My educated guess is that almost half of all big business now pays no income tax and those that do mostly pay much less than the nominal 30 percent headline rate.
Now the Australian Tax Office has begun doing some tax gap analysis which compares economic activity to revenue collected. And the figures might be showing big business is rorting the system.
Michael D’Ascenzo, the Commissioner of Taxation until 2 January, has in the past talked about possible ”fragility” in the company tax system. Profits have gone up but company tax has gone down in the years after the GFC. We may hear more of the tax gap – the difference between profit in the economy and tax paid on it, a difference that appears to be widening as profits increase and the amount paid as company tax falls.
Part of that widening gap could be because of the mining boom. There could be bigger profits but huge capital deductions offsetting them for many years. But tax avoidance is I believe also a big part of the explanation, as are generous deductions to business which could be abolished and still business would invest.
Of late too the ATO has been losing tax avoidance case after tax avoidance case. The High Court judges have a free market world view and any restrictions on the market see them searching for gaps in the anti-avoidance legislation. They find them and the revenue loses billions.
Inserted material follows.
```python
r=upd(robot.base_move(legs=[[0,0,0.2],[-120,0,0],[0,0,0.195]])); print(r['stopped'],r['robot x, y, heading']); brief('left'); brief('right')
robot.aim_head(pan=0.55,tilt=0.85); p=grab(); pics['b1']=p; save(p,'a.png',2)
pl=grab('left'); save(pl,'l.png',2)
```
Company collections between 2007 and 2011 in billions were as follows – $61.7 bn, $60.3 bn, $52.2 bn and $56.2 bn. The estimates for 2012 are billions below predictions.
Again there is no large business and other business break up but I am confident that the fall in revenue since the GFC from big business has in part been because of tax avoidance (eg big business shifting losses into Australia) and that a government with the will to tackle it could address the issue.
We shouldn’t imagine government will tax business on moral or equity grounds. All the major parties see big business as the real engine room of the economy, the job creators and so forth. So to tax them, they think, will have an adverse effect on investment, the economy and jobs.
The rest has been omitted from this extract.